Love Art After Dark

LEAF ARBUTHNOT enjoys an evening of infectious intellectuality at Love Art After Dark.

Art fitzwilliam Leaf Arbuthnot love art after dark vicky avery

Many students spend three years at Cambridge without setting foot in the Fitzwilliam Museum. It is skirted as a tourist trap in neoclassical garb, containing Pissarros, codpieces and a handful of miscellaneous sarcophagi. ‘Love Art After Dark’, the Fitzwilliam Museum Society’s evening extravaganza, showed just how much the Fitz has to offer, both as a permanent collection and as a host for temporary exhibitions.

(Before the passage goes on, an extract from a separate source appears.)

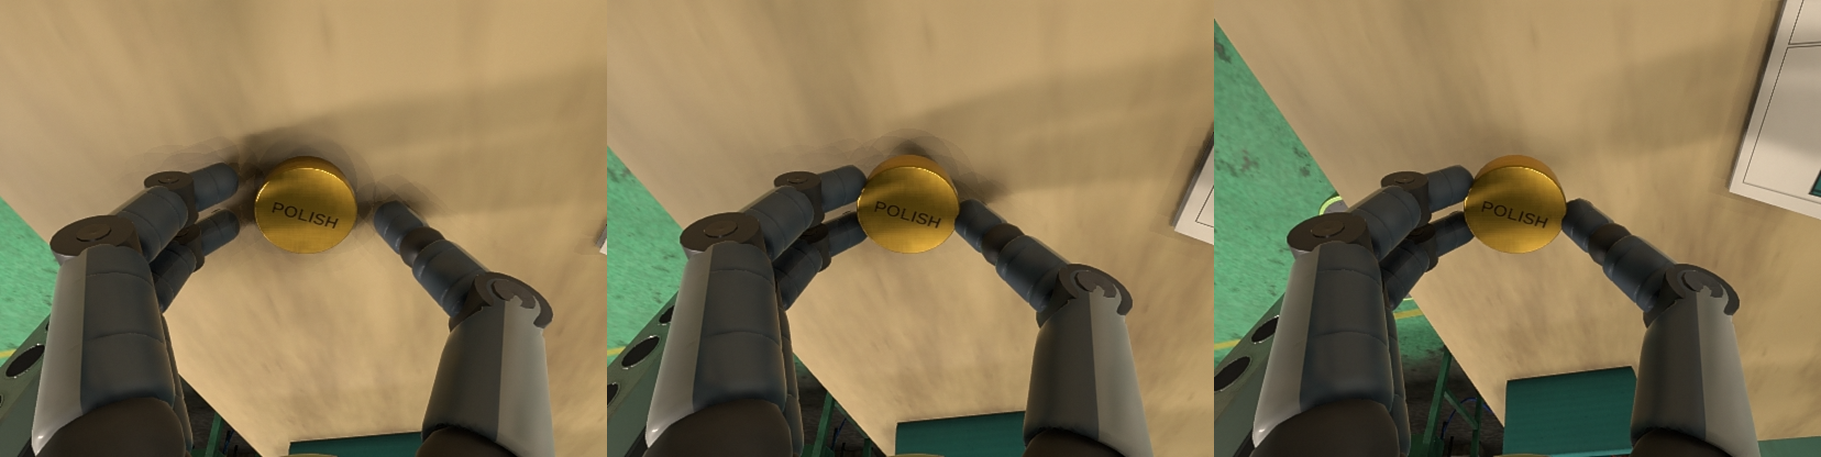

Students were invited to rove around the site for free for two hours, having been issued with a glass of complementary wine. The atmosphere was May Ballian, with smartly dressed couples squinting at their printed timetables, working out what to do when.

Most rooms contained a microphoned sage, lecturing intermittently on the histories and idiosyncrasies of the artworks in the vicinity. Whether or not you stopped to listen, every room was thick with infectious intellectuality. Dr Vicky Avery’s discussion of the contemporary art and craft collection was particularly enlightening. She confirmed that ‘Well, well, well’, an outsize bangle made out of treacle tins, was indeed meant in jest, a piquant challenge to the fusty art establishment. Meanwhile in Gallery V, Rachel Sinfield ran through the backgrounds of three Renoirs, mooring the neighbouring canvases to their moment.

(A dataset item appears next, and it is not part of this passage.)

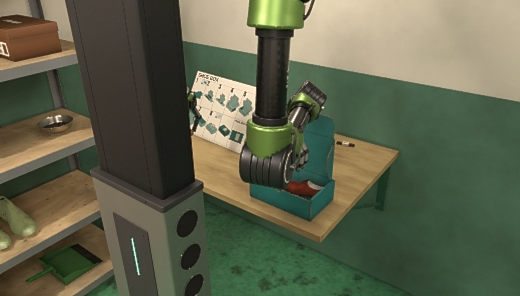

Another highlight was ‘Having a laff’, a cartoon and caricature collection featuring the likes of Ronald Searle, some of whose figures were caught midway between embryonic pencil sketch and colourful end product. A flesh and blood cartoonist was settled at the back of the room, happy to issue advice about paintbrushes and creative discipline, amongst other things. It was also an immense privilege to be granted access to the current John Craxton retrospective, whose light-thronged paintings were incredibly restorative after the thrash of the art-guzzling crowd and shoddy weather outside.

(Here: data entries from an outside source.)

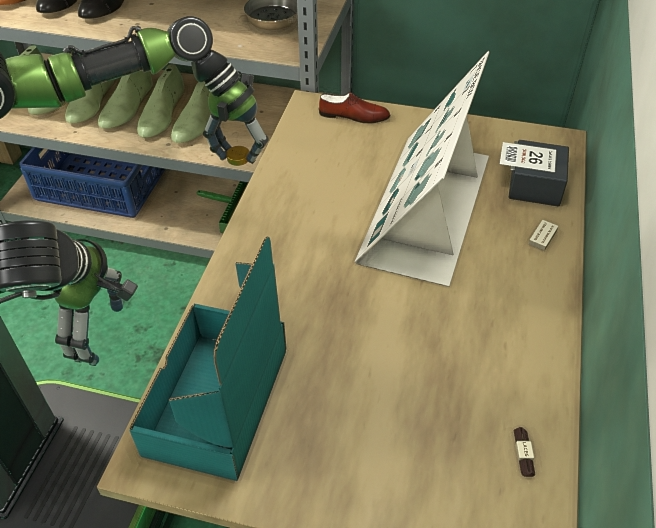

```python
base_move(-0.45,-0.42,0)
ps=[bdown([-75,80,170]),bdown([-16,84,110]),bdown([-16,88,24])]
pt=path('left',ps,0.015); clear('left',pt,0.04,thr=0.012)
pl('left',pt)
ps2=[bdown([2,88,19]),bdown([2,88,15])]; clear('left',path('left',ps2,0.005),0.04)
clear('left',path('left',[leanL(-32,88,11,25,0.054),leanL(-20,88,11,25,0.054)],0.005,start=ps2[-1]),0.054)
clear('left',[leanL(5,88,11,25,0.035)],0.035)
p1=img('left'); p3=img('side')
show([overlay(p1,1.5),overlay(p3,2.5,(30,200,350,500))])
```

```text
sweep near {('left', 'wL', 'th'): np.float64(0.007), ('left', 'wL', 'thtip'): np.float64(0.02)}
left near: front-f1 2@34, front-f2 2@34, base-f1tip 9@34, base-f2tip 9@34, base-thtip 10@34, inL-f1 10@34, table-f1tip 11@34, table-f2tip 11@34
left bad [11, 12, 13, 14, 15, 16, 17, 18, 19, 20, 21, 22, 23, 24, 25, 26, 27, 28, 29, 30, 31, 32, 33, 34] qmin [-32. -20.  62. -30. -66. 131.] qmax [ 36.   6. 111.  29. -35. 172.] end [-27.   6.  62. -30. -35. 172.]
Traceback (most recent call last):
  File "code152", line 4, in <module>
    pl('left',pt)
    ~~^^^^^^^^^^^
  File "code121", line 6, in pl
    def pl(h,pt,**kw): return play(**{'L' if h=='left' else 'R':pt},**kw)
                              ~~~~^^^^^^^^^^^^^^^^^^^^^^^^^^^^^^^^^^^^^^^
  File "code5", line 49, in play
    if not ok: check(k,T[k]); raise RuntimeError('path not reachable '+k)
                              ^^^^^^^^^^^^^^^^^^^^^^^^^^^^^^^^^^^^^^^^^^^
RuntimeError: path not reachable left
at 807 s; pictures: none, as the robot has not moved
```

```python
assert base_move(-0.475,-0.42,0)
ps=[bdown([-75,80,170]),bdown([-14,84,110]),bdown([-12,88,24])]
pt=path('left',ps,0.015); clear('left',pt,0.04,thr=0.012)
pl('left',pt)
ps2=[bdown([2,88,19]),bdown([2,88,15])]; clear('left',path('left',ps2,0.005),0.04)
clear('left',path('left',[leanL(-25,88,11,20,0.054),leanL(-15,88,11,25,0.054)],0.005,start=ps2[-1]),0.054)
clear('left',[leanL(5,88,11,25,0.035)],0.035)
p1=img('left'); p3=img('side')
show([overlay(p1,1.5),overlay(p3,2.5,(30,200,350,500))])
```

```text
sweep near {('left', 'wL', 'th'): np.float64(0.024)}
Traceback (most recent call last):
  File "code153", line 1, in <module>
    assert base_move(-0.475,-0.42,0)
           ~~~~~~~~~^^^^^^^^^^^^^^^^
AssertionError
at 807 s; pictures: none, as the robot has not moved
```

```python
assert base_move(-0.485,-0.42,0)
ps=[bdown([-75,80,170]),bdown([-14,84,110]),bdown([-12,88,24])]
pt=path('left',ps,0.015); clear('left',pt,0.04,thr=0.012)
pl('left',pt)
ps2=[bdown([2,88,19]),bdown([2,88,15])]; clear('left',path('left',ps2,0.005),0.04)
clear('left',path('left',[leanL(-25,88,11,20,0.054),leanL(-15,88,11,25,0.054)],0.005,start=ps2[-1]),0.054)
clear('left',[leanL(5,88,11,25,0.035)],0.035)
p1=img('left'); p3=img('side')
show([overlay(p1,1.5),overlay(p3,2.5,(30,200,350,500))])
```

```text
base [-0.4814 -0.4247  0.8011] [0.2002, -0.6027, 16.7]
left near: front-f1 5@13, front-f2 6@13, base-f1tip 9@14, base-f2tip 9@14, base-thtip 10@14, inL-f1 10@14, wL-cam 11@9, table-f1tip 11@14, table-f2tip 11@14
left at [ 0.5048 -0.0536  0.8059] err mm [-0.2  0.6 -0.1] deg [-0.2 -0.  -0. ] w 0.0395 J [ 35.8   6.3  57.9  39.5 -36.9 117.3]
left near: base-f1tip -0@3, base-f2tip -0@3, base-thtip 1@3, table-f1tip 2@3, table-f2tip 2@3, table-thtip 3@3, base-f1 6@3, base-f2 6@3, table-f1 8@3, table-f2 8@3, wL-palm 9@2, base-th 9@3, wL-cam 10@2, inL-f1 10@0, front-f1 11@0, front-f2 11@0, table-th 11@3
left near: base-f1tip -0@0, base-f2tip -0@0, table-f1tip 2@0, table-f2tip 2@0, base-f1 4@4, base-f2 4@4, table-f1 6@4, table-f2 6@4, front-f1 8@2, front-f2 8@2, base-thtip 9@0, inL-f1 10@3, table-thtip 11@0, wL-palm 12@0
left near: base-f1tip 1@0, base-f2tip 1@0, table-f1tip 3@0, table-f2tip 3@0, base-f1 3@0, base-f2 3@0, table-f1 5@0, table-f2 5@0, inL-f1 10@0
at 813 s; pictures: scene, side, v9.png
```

Music, too, was on offer. At the start of the evening, Charlotte Broker slammed it with some perfectly pitched opera, whilst Over The Bridge performed inoffensive close harmony, with the soloist for ‘Stand by Me’ singing particularly well.

Nonetheless, there were problems. Mostly, these were generated by the evening’s success – for while it was nice to see so much young blood coursing through the Fitz’ veins, it all felt a little crowded, a little fraught. Lovely as Broker’s singing was, few but her front-row groupies could actually hear her. Over The Bridge too were chomped up by the acoustics of the museum shop, an area presumably designed to keep stray voices down. And pushing through the crowds just to make it to the next tour became rather wearing.

Still, overall it was impressive. If tranquillity was thin on the ground, it was more than made up for by the quality and variety of activities offered. The Fitz was shown and shown off as it should be, a truly extraordinary art hub, anything but irrelevant or dowdy.